The strange trials to which those suspected of guilt were put in the middle ages, conducted with many devout ceremonies by the ministers of religion, were pronounced to be the judgments of God! The ordeal consisted of various kinds: walking blindfold amidst burning ploughshares; passing through fires; holding in the hand a red-hot bar; and plunging the arm into boiling water: the popular affirmation–“I will put my hand in the fire to confirm this,” was derived from this custom of our rude ancestors. Challenging the accuser to single combat, when frequently the stoutest champion was allowed to supply their place; swallowing a morsel of consecrated bread; sinking or swimming in a river for witchcraft; or weighing a witch; stretching out the arms before the cross, till the champion soonest wearied dropped his arms, and lost his estate, which was decided by this very short chancery suit, called the judicium crucis. The bishop of Paris and the abbot of St. Denis disputed about the patronage of a monastery: Pepin the Short, not being able to decide on their confused claims, decreed one of these judgments of God, that of the Cross. The bishop and abbot each chose a man, and both the men appeared in the chapel, where they stretched out their arms in the form of a cross. The spectators, more devout than the mob of the present day, but still the mob, were piously attentive, but betted however now for one man, now for the other, and critically watched the slightest motion of the arms. The bishop’s man was first tired:–he let his arms fall, and ruined his patron’s cause for ever. Though sometimes these trials might be eluded by the artifice of the priest, numerous were the innocent victims who unquestionably suffered in these superstitious practices.

From the tenth to the twelfth century they were common. Hildebert, bishop of Mans, being accused of high treason by our William Rufus, was prepared to undergo one of these trials, when Ives, bishop of Chartres, convinced him that they were against the canons of the constitutions of the church, and adds, that in this manner Innocentiam defendere, set innocentiam perdere.

An abbot of St. Aubin, of Angers, in 1066, having refused to present a horse to the Viscount of Tours, which the viscount claimed in right of his lordship, whenever an abbot first took possession of that abbey, the ecclesiastic offered to justify himself by the trial of the ordeal, or by duel, for which he proposed to furnish a man. The viscount at first agreed to the duel; but, reflecting that these combats, though sanctioned by the church, depended wholly on the skill or vigour of the adversary, and could therefore afford no substantial proof of the equity of his claim, he proposed to compromise the matter in a manner which strongly characterises the times: he waived his claim, on condition that the abbot should not forget to mention in his prayers himself, his wife, and his brothers! As the orisons appeared to the abbot, in comparison with the horse, of little or no value, he accepted the proposal.

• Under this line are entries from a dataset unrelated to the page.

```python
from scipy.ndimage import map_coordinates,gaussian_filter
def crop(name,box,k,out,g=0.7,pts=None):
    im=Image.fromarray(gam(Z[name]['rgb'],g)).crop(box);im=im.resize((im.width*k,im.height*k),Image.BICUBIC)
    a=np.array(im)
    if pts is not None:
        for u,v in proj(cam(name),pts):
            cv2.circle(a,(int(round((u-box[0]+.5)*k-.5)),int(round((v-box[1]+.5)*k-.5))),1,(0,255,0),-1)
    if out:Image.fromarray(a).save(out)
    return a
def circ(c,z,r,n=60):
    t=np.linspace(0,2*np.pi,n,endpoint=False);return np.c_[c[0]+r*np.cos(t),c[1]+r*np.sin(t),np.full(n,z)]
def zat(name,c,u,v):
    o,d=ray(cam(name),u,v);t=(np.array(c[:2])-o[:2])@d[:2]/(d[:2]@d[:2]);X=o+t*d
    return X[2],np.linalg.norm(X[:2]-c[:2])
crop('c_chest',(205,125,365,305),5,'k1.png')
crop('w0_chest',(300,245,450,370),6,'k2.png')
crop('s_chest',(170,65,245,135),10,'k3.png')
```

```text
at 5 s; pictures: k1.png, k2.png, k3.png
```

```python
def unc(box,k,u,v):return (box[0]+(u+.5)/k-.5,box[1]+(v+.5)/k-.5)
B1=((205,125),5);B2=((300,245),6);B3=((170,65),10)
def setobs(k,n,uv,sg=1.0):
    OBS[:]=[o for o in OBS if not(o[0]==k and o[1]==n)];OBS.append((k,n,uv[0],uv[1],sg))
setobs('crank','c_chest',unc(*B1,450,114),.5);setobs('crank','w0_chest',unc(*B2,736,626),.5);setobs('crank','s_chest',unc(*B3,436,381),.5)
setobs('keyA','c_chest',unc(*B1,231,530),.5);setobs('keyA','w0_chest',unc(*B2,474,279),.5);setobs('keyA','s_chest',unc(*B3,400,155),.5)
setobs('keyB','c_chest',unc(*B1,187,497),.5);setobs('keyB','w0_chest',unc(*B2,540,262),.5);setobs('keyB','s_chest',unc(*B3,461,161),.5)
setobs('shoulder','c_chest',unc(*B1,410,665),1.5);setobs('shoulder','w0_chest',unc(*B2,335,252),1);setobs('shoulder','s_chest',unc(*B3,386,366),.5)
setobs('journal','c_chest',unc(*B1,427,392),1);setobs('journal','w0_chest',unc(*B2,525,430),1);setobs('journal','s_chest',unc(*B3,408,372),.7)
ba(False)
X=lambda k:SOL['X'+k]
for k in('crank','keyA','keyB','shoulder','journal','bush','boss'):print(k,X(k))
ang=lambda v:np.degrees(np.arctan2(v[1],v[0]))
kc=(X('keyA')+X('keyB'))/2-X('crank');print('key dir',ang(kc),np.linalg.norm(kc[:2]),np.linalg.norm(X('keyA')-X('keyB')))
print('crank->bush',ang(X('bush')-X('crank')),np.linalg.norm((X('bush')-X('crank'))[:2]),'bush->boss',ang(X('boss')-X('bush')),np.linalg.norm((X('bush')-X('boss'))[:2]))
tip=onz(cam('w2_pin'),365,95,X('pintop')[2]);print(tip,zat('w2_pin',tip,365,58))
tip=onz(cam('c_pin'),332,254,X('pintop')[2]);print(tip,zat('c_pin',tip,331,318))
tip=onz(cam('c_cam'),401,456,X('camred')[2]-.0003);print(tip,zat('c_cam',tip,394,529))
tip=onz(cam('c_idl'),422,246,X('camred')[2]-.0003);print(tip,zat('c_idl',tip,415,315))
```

In the tenth century the right of representation was not fixed: it was a question whether the sons of a son ought to be reckoned among the children of the family, and succeed equally with their uncles, if their fathers happened to die while their grandfathers survived. This point was decided by one of these combats. The champion in behalf of the right of children to represent their deceased father proved victorious. It was then established by a perpetual decree that they should thenceforward share in the inheritance, together with their uncles. In the eleventh century the same mode was practised to decide respecting two rival Liturgies! A pair of knights, clad in complete armour, were the critics to decide which was the authentic.